Somewhere in the Palace, a man channeled enough of the Power to make a gateway. Dashiva and the others fleeing? Or wanting him to think that?
He walked the corridors of the Palace, no longer bothering to hide. Everyone else seemed to be. The few servants he saw, fled screaming. Corridor after corridor, he hunted, filled near to bursting with saidin, full of fire and ice trying to annihilate him as surely as Dashiva had, full of the taint worming its way into his soul. He had no need of Lews Therin’s ragged laughter and ravings to be filled with a desire to kill.
A glimpse of a black coat ahead, and his hand shot up, fire streaking, exploding, tearing away the corner where the two hallways met. Rand let the weave subside, but did not let it go. Had he killed him?
“My Lord Dragon,” a voice shouted from beyond the torn stonework, “it’s me, Narishma! And Flinn!”
“I didn’t recognize you,” Rand lied. “Come here.”
“I think maybe your blood’s hot,” Flinn’s voice called, “I think may we should wait for everybody to cool down.”
“Yes,” Rand said slowly. Had he really tried to kill Narishma? He did not think he could claim the excuse of Lews Therin. “Yes, that might be best. For a little while longer.” There was no answer. Did he hear boots retreating? He forced his hands down and turned another way.
He searched through the Palace for hours without finding a sign of Dashiva or the others.

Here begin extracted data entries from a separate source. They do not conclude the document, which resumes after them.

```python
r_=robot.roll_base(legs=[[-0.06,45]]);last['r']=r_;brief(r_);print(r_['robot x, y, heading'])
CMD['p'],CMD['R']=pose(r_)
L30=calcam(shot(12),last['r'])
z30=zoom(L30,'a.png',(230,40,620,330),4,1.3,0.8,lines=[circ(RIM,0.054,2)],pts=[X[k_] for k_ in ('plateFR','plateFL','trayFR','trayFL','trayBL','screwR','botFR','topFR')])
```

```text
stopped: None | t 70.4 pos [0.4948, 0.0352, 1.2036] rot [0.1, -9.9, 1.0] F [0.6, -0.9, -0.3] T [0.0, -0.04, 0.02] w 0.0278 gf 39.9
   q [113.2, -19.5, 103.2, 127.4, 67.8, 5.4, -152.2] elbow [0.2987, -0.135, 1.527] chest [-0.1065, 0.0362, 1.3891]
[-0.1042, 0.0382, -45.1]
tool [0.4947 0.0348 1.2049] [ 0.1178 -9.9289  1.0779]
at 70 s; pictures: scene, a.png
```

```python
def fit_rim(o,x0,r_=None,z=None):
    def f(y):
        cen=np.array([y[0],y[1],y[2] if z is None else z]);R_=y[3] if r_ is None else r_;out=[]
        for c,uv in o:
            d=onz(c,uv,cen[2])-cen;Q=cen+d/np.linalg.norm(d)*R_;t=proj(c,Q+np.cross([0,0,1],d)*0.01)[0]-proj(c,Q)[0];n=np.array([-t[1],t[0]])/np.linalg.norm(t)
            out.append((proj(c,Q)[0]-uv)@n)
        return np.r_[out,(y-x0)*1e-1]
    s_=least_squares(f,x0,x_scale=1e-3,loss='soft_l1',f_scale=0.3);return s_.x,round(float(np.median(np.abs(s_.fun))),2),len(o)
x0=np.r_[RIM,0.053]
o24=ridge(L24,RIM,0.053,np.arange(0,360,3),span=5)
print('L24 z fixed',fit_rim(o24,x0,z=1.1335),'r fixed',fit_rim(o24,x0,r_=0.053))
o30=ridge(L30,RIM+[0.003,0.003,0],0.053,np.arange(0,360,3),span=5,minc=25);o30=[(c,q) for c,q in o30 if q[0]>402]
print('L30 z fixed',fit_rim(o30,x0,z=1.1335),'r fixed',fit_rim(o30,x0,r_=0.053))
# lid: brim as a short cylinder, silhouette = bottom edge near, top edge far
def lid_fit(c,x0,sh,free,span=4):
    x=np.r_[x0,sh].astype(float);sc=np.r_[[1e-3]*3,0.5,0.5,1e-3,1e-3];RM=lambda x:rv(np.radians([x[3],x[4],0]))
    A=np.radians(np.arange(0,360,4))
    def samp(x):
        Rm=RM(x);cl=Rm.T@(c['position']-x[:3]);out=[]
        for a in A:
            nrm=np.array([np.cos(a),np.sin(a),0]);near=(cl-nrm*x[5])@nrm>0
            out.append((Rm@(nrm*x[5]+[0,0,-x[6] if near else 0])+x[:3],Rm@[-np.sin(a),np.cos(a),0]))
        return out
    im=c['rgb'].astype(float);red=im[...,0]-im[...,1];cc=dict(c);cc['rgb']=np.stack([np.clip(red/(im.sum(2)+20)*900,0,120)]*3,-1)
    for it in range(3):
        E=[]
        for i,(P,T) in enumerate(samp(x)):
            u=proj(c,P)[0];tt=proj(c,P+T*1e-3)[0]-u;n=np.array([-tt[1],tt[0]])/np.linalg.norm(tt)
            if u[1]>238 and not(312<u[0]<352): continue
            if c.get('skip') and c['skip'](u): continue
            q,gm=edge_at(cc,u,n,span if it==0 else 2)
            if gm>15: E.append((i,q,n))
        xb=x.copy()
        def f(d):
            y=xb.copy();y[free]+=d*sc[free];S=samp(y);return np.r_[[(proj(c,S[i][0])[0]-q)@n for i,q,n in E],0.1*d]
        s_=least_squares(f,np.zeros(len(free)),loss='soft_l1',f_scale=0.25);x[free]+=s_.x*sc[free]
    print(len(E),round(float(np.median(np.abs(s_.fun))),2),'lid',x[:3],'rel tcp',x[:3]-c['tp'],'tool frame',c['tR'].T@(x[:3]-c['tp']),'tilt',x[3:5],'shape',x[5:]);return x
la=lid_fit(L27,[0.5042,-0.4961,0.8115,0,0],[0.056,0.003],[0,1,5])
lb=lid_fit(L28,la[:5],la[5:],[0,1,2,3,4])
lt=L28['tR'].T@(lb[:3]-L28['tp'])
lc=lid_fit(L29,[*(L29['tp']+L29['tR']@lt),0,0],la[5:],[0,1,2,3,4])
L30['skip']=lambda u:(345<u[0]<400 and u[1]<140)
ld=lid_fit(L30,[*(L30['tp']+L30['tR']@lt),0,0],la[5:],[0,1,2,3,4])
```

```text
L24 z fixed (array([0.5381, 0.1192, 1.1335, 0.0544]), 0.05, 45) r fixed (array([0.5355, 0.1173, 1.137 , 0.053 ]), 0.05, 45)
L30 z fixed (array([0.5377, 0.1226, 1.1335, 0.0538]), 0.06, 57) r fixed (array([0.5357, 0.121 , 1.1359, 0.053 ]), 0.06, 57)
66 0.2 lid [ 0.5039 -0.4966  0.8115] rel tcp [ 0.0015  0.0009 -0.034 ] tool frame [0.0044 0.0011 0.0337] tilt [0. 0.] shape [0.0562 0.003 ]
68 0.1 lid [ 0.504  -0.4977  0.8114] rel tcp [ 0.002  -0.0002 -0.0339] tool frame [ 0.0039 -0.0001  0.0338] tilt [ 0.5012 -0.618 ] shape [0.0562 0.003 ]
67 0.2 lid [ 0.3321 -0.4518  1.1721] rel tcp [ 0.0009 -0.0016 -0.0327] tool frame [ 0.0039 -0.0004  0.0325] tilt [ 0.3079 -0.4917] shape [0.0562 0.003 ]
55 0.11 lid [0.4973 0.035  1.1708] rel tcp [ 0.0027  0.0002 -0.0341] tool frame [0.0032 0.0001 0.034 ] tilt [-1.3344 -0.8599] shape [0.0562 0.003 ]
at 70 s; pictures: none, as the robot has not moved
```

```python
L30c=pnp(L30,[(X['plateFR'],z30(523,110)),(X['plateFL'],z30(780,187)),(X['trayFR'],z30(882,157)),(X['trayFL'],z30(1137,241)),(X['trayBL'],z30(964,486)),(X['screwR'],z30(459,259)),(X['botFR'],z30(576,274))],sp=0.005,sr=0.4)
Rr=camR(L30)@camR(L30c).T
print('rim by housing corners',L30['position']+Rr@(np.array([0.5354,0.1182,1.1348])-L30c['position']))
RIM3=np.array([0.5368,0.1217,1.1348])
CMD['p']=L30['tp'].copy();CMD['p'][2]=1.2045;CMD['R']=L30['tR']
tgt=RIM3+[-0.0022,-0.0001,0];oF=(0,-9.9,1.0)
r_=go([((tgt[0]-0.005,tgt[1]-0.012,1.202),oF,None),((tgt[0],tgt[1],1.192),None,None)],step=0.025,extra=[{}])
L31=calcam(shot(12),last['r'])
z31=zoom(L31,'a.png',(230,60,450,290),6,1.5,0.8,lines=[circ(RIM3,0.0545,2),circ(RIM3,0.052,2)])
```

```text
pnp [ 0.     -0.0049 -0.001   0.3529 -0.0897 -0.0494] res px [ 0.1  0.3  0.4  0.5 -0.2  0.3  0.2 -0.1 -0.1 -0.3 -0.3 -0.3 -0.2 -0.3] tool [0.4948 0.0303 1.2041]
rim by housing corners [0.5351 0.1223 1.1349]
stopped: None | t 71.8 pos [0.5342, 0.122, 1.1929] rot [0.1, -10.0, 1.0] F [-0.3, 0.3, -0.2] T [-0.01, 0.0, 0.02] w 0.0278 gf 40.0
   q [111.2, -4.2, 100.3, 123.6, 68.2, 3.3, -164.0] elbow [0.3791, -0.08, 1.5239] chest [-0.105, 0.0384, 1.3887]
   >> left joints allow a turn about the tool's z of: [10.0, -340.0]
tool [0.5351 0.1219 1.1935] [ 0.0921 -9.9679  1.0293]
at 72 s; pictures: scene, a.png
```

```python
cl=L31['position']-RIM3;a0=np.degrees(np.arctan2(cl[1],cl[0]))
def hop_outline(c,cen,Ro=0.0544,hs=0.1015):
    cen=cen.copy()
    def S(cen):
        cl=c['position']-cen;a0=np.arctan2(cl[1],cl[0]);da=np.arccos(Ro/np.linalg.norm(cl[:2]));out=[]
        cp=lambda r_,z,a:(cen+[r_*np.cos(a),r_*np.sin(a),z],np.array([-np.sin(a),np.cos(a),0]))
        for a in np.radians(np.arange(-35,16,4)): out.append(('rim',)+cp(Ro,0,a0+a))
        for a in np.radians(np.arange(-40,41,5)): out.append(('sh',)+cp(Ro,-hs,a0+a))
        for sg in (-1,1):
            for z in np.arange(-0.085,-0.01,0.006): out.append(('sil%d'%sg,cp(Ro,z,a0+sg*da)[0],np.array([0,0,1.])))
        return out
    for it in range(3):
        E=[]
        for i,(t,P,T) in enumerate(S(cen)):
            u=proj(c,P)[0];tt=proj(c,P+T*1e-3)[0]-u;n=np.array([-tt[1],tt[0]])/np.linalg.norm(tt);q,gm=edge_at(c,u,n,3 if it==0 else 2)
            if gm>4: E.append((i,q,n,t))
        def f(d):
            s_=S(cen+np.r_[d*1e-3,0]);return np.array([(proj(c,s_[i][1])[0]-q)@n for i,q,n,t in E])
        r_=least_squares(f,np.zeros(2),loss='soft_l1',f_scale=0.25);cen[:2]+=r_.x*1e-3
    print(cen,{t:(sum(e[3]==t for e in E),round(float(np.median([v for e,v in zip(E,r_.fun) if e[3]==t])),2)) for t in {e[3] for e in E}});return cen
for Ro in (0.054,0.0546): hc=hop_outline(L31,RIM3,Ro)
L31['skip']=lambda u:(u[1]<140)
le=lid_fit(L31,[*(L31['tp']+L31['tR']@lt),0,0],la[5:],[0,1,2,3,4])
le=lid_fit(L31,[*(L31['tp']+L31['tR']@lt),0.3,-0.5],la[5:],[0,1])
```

The corridors and great halls, even the kitchens, were empty of people. He found nothing, and learned nothing. No. He realized that he had learned one thing. Trust was a knife, and the hilt was as sharp as the blade.
Then he found pain.
The small stonewalled room was deep below the Sun Palace and warm despite the lack of a fireplace, but Min felt cold. Three gilded lamps on the tiny wooden table gave more than enough light. Rand had said that from there, he could get her away even if someone tried to root the Palace out of the ground. He had not sounded as if he were joking.
Holding the crown of Illian on her lap, she watched Rand. Watched Rand watching Fedwin. Her hands tightened on the crown, and loosened immediately at the stabs of those small swords hidden among the laurel leaves. Strange, that the crown and scepter should have survived when the Dragon Throne itself was a pile of gilded splinters buried in rubble. A large leather scrip beside her chair, with Rand’s sword belt and scabbarded sword resting against it, held what else he had been able to salvage. Strange choices for the most part, in her estimation.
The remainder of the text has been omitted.